This chapter starts to talk about words and meanings in a deep way- Sister, Brother, “brutha,” “sistah,” names, revolve, revolution, change... I think that this presentation is an example of good multicultural literature because it raises questions rather than proposing answers. In some ways, this is all that Historical Fiction can do, as it’s not about “fixing” the present for anywhere from a single character to an entire nation. Showing the past in a way that questions our black and white assumptions (pun unintended but present) about it can help us toward understanding then, and today. But like the methods fetish, there is no one solution.
I’m also starting to wonder if I will be able to determine whether or not this is a good example of African American history or not by the time I get to the end of the book. I think not. However, I can take the author’s background and the accolades too numerous to make out the picture on the cover as valid certifications. All the same, this book is raising questions that I want to talk about and for that reason alone I would like to teach it.
On a somewhat unrelated note, I wonder if it’s actually bad to teach bad books? Of course, it is bad to teach bad books as if they were good books, without questions, but in my experience the bad examples of Native Americans (Ten Little Rabbits, Ann Rinaldi’s books) come up in Children’s Literature classrooms more often than good. It’s as if we can identify the things that are done wrong, but as outsiders, not the things that are done correctly. Perhaps even insiders can’t identify things done correctly as each book is just one story that may or may not match any of their own experiences regardless of having ethnicity in common with the protagonist (Adichie’s “story”). All the same, I think that we can learn from bad examples- they give us something to talk about and capitalize on our instinctive abilities to denote difference better than similarity. They’ve often been condemned by cultural insiders who become our experts. In this case, reading reviews of multicultural books written by people who are likely to be qualified as insiders can be very helpful.

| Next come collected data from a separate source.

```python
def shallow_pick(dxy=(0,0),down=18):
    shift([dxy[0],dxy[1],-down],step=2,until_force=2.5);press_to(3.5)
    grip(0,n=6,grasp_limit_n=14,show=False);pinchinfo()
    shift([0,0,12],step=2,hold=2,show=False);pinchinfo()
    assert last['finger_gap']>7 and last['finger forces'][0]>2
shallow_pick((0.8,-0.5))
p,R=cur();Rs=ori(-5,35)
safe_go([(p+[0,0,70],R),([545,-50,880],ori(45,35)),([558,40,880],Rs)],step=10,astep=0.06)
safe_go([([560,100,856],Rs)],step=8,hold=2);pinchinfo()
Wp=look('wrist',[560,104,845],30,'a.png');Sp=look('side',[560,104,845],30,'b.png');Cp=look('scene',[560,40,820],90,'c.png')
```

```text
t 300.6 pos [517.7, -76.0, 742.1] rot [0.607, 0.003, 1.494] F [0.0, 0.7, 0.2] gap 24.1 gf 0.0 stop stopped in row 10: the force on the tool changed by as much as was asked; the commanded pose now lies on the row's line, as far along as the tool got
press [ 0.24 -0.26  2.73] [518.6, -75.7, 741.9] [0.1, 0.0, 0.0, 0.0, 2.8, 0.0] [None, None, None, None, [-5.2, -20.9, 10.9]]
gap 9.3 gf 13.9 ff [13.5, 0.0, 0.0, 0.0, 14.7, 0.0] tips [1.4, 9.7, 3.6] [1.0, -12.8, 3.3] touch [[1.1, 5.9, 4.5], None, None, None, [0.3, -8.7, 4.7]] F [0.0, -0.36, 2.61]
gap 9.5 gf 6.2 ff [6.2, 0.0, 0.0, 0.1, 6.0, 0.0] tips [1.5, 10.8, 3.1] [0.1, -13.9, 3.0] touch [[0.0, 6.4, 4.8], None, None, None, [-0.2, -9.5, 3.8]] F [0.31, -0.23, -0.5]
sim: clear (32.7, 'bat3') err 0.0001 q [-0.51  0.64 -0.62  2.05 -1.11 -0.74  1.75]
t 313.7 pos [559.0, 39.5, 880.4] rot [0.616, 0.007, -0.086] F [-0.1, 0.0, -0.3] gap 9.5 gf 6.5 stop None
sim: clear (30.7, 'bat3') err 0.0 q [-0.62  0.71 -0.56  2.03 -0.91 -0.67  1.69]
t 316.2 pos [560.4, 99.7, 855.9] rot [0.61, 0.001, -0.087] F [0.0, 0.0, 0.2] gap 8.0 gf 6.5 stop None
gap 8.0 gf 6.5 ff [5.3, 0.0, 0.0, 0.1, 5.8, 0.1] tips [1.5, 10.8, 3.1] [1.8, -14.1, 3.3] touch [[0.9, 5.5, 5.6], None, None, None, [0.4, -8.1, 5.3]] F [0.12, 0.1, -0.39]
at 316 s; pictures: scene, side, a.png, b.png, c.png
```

Another thought running through my head, is that what this project is missing is reading the book with a diverse group of people that can share and promote readings from outside my cultural perspective. Most of my colleagues in children’s literature are very similar to me- middle class White women, although they do span across a wider age range than one would typically expect. I always talk with my students about how important the social aspects of reading are and just as I’m getting a lot out of this period of reflection, I could get even more out of social conversation. Unfortunately, as Darling-Hammond laments in her article, our prospective teachers do not come from as wide of an array of cultural backgrounds as we would like to see. All of the students with “other-skin,” non-dominant skin, repressed skin colors have been almost completely weeded out by the time I have 28 out of 30 pink students in front of me. Since we talk about things differently in homogeneous groups than diverse groups, how can we talk about this book in the best, most thorough, most exploratory, most expansive way? Not that any introduction class can really thoroughly explore a subject, thoroughness an exponential curve that possibly never closes in on complete exploration. Regardless, I feel the obligation to prepare my students for their teaching careers with a solid grounding that addresses the most pertinent subjects in as meaningful a way as possible. I think that awareness of multicultural issues within literature is one of these subjects, although I am not alone in this- my other two colleagues also believe in this importance and spend time with these issues.